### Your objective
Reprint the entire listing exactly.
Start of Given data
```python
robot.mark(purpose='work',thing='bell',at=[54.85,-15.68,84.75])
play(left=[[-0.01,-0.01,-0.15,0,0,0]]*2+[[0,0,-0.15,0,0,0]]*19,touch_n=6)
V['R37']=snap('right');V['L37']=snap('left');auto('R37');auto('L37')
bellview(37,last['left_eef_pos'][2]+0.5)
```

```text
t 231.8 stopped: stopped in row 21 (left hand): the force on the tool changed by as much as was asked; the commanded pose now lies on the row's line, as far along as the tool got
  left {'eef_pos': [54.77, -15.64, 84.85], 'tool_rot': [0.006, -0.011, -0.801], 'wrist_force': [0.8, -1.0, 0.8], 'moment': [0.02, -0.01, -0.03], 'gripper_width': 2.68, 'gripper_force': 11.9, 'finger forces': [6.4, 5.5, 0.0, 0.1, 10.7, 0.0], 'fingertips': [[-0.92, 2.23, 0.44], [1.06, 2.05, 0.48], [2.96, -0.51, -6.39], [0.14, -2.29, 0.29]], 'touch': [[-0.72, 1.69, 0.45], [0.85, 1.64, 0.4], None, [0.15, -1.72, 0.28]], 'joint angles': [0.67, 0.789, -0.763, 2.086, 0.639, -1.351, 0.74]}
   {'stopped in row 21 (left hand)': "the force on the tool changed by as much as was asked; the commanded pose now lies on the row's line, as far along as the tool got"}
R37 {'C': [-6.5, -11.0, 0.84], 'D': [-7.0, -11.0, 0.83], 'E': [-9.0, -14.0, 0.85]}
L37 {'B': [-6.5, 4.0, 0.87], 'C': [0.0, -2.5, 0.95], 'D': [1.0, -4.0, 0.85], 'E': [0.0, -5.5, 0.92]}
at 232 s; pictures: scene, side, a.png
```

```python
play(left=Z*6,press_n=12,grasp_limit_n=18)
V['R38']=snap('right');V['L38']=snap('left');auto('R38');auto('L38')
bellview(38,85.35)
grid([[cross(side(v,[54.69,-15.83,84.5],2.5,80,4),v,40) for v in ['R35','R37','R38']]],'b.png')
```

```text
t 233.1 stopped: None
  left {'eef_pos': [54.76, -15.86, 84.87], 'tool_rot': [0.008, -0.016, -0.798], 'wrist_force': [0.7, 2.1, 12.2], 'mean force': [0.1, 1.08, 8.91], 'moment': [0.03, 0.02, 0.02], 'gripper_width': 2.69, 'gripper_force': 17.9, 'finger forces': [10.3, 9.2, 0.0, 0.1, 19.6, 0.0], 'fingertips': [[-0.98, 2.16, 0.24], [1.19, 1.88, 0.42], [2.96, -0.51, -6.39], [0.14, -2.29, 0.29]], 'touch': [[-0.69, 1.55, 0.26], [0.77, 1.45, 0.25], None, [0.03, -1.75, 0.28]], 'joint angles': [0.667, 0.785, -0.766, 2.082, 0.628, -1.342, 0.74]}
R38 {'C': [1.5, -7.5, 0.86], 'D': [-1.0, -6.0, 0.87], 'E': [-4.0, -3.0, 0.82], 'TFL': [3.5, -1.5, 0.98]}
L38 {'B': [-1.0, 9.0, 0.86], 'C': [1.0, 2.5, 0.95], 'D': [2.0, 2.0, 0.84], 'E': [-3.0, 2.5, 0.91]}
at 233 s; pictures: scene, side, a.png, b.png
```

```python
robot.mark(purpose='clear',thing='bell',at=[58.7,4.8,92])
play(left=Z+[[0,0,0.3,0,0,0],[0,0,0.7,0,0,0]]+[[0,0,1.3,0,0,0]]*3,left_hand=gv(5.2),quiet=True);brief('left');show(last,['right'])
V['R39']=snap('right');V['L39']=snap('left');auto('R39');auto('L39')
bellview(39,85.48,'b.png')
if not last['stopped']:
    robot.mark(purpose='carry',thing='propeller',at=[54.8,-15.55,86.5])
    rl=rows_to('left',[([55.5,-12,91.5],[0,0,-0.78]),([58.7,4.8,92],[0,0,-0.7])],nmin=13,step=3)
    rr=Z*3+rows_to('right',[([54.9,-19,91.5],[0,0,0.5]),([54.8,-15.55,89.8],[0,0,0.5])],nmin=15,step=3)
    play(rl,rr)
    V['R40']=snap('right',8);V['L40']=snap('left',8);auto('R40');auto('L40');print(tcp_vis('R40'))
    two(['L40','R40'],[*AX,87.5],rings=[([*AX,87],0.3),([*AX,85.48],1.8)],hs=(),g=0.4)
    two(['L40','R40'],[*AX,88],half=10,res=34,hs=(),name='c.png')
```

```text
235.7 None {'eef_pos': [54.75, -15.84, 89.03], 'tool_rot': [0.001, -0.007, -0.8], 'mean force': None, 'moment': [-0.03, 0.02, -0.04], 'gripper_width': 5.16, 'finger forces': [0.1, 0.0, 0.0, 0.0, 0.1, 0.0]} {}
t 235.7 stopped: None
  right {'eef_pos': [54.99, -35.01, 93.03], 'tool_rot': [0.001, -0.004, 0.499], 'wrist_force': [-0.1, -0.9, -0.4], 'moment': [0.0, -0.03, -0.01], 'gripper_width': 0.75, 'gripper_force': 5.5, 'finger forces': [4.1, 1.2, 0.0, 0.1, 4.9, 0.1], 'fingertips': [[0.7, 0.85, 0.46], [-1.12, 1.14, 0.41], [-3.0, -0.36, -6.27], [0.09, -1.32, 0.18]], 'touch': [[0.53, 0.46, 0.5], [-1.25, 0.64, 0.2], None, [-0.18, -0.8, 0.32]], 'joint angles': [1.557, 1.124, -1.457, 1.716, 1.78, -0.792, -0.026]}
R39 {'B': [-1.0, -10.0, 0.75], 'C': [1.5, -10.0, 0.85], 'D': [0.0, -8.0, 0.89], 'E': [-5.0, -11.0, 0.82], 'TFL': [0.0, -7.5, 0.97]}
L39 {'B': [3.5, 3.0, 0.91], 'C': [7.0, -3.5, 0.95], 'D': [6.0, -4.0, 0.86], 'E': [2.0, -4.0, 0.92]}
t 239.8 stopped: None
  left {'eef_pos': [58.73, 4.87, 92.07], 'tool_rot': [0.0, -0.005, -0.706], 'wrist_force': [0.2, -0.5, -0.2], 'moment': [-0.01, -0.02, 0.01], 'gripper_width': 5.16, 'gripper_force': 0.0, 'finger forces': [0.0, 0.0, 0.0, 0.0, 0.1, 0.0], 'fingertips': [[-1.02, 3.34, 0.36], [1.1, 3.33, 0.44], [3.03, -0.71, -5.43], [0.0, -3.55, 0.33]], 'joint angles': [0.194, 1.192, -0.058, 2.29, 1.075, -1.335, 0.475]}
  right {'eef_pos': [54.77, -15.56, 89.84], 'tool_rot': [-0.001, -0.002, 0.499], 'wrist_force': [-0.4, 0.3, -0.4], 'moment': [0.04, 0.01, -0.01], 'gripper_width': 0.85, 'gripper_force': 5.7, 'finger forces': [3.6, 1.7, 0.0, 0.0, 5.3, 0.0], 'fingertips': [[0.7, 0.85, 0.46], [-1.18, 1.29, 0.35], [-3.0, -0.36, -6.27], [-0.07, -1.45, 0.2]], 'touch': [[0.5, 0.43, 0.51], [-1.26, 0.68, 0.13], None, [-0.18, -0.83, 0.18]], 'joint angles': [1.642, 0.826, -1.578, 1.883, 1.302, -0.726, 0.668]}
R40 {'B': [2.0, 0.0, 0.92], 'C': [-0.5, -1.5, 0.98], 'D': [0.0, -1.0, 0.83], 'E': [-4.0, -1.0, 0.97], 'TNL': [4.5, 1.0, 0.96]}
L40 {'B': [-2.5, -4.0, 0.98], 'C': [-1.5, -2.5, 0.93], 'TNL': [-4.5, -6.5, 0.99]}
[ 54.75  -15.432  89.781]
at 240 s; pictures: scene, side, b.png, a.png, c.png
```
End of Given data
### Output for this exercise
```python
robot.mark(purpose='work',thing='bell',at=[54.85,-15.68,84.75])
play(left=[[-0.01,-0.01,-0.15,0,0,0]]*2+[[0,0,-0.15,0,0,0]]*19,touch_n=6)
V['R37']=snap('right');V['L37']=snap('left');auto('R37');auto('L37')
bellview(37,last['left_eef_pos'][2]+0.5)
```

```text
t 231.8 stopped: stopped in row 21 (left hand): the force on the tool changed by as much as was asked; the commanded pose now lies on the row's line, as far along as the tool got
  left {'eef_pos': [54.77, -15.64, 84.85], 'tool_rot': [0.006, -0.011, -0.801], 'wrist_force': [0.8, -1.0, 0.8], 'moment': [0.02, -0.01, -0.03], 'gripper_width': 2.68, 'gripper_force': 11.9, 'finger forces': [6.4, 5.5, 0.0, 0.1, 10.7, 0.0], 'fingertips': [[-0.92, 2.23, 0.44], [1.06, 2.05, 0.48], [2.96, -0.51, -6.39], [0.14, -2.29, 0.29]], 'touch': [[-0.72, 1.69, 0.45], [0.85, 1.64, 0.4], None, [0.15, -1.72, 0.28]], 'joint angles': [0.67, 0.789, -0.763, 2.086, 0.639, -1.351, 0.74]}
   {'stopped in row 21 (left hand)': "the force on the tool changed by as much as was asked; the commanded pose now lies on the row's line, as far along as the tool got"}
R37 {'C': [-6.5, -11.0, 0.84], 'D': [-7.0, -11.0, 0.83], 'E': [-9.0, -14.0, 0.85]}
L37 {'B': [-6.5, 4.0, 0.87], 'C': [0.0, -2.5, 0.95], 'D': [1.0, -4.0, 0.85], 'E': [0.0, -5.5, 0.92]}
at 232 s; pictures: scene, side, a.png
```

```python
play(left=Z*6,press_n=12,grasp_limit_n=18)
V['R38']=snap('right');V['L38']=snap('left');auto('R38');auto('L38')
bellview(38,85.35)
grid([[cross(side(v,[54.69,-15.83,84.5],2.5,80,4),v,40) for v in ['R35','R37','R38']]],'b.png')
```

```text
t 233.1 stopped: None
  left {'eef_pos': [54.76, -15.86, 84.87], 'tool_rot': [0.008, -0.016, -0.798], 'wrist_force': [0.7, 2.1, 12.2], 'mean force': [0.1, 1.08, 8.91], 'moment': [0.03, 0.02, 0.02], 'gripper_width': 2.69, 'gripper_force': 17.9, 'finger forces': [10.3, 9.2, 0.0, 0.1, 19.6, 0.0], 'fingertips': [[-0.98, 2.16, 0.24], [1.19, 1.88, 0.42], [2.96, -0.51, -6.39], [0.14, -2.29, 0.29]], 'touch': [[-0.69, 1.55, 0.26], [0.77, 1.45, 0.25], None, [0.03, -1.75, 0.28]], 'joint angles': [0.667, 0.785, -0.766, 2.082, 0.628, -1.342, 0.74]}
R38 {'C': [1.5, -7.5, 0.86], 'D': [-1.0, -6.0, 0.87], 'E': [-4.0, -3.0, 0.82], 'TFL': [3.5, -1.5, 0.98]}
L38 {'B': [-1.0, 9.0, 0.86], 'C': [1.0, 2.5, 0.95], 'D': [2.0, 2.0, 0.84], 'E': [-3.0, 2.5, 0.91]}
at 233 s; pictures: scene, side, a.png, b.png
```

```python
robot.mark(purpose='clear',thing='bell',at=[58.7,4.8,92])
play(left=Z+[[0,0,0.3,0,0,0],[0,0,0.7,0,0,0]]+[[0,0,1.3,0,0,0]]*3,left_hand=gv(5.2),quiet=True);brief('left');show(last,['right'])
V['R39']=snap('right');V['L39']=snap('left');auto('R39');auto('L39')
bellview(39,85.48,'b.png')
if not last['stopped']:
    robot.mark(purpose='carry',thing='propeller',at=[54.8,-15.55,86.5])
    rl=rows_to('left',[([55.5,-12,91.5],[0,0,-0.78]),([58.7,4.8,92],[0,0,-0.7])],nmin=13,step=3)
    rr=Z*3+rows_to('right',[([54.9,-19,91.5],[0,0,0.5]),([54.8,-15.55,89.8],[0,0,0.5])],nmin=15,step=3)
    play(rl,rr)
    V['R40']=snap('right',8);V['L40']=snap('left',8);auto('R40');auto('L40');print(tcp_vis('R40'))
    two(['L40','R40'],[*AX,87.5],rings=[([*AX,87],0.3),([*AX,85.48],1.8)],hs=(),g=0.4)
    two(['L40','R40'],[*AX,88],half=10,res=34,hs=(),name='c.png')
```

```text
235.7 None {'eef_pos': [54.75, -15.84, 89.03], 'tool_rot': [0.001, -0.007, -0.8], 'mean force': None, 'moment': [-0.03, 0.02, -0.04], 'gripper_width': 5.16, 'finger forces': [0.1, 0.0, 0.0, 0.0, 0.1, 0.0]} {}
t 235.7 stopped: None
  right {'eef_pos': [54.99, -35.01, 93.03], 'tool_rot': [0.001, -0.004, 0.499], 'wrist_force': [-0.1, -0.9, -0.4], 'moment': [0.0, -0.03, -0.01], 'gripper_width': 0.75, 'gripper_force': 5.5, 'finger forces': [4.1, 1.2, 0.0, 0.1, 4.9, 0.1], 'fingertips': [[0.7, 0.85, 0.46], [-1.12, 1.14, 0.41], [-3.0, -0.36, -6.27], [0.09, -1.32, 0.18]], 'touch': [[0.53, 0.46, 0.5], [-1.25, 0.64, 0.2], None, [-0.18, -0.8, 0.32]], 'joint angles': [1.557, 1.124, -1.457, 1.716, 1.78, -0.792, -0.026]}
R39 {'B': [-1.0, -10.0, 0.75], 'C': [1.5, -10.0, 0.85], 'D': [0.0, -8.0, 0.89], 'E': [-5.0, -11.0, 0.82], 'TFL': [0.0, -7.5, 0.97]}
L39 {'B': [3.5, 3.0, 0.91], 'C': [7.0, -3.5, 0.95], 'D': [6.0, -4.0, 0.86], 'E': [2.0, -4.0, 0.92]}
t 239.8 stopped: None
  left {'eef_pos': [58.73, 4.87, 92.07], 'tool_rot': [0.0, -0.005, -0.706], 'wrist_force': [0.2, -0.5, -0.2], 'moment': [-0.01, -0.02, 0.01], 'gripper_width': 5.16, 'gripper_force': 0.0, 'finger forces': [0.0, 0.0, 0.0, 0.0, 0.1, 0.0], 'fingertips': [[-1.02, 3.34, 0.36], [1.1, 3.33, 0.44], [3.03, -0.71, -5.43], [0.0, -3.55, 0.33]], 'joint angles': [0.194, 1.192, -0.058, 2.29, 1.075, -1.335, 0.475]}
  right {'eef_pos': [54.77, -15.56, 89.84], 'tool_rot': [-0.001, -0.002, 0.499], 'wrist_force': [-0.4, 0.3, -0.4], 'moment': [0.04, 0.01, -0.01], 'gripper_width': 0.85, 'gripper_force': 5.7, 'finger forces': [3.6, 1.7, 0.0, 0.0, 5.3, 0.0], 'fingertips': [[0.7, 0.85, 0.46], [-1.18, 1.29, 0.35], [-3.0, -0.36, -6.27], [-0.07, -1.45, 0.2]], 'touch': [[0.5, 0.43, 0.51], [-1.26, 0.68, 0.13], None, [-0.18, -0.83, 0.18]], 'joint angles': [1.642, 0.826, -1.578, 1.883, 1.302, -0.726, 0.668]}
R40 {'B': [2.0, 0.0, 0.92], 'C': [-0.5, -1.5, 0.98], 'D': [0.0, -1.0, 0.83], 'E': [-4.0, -1.0, 0.97], 'TNL': [4.5, 1.0, 0.96]}
L40 {'B': [-2.5, -4.0, 0.98], 'C': [-1.5, -2.5, 0.93], 'TNL': [-4.5, -6.5, 0.99]}
[ 54.75  -15.432  89.781]
at 240 s; pictures: scene, side, b.png, a.png, c.png
```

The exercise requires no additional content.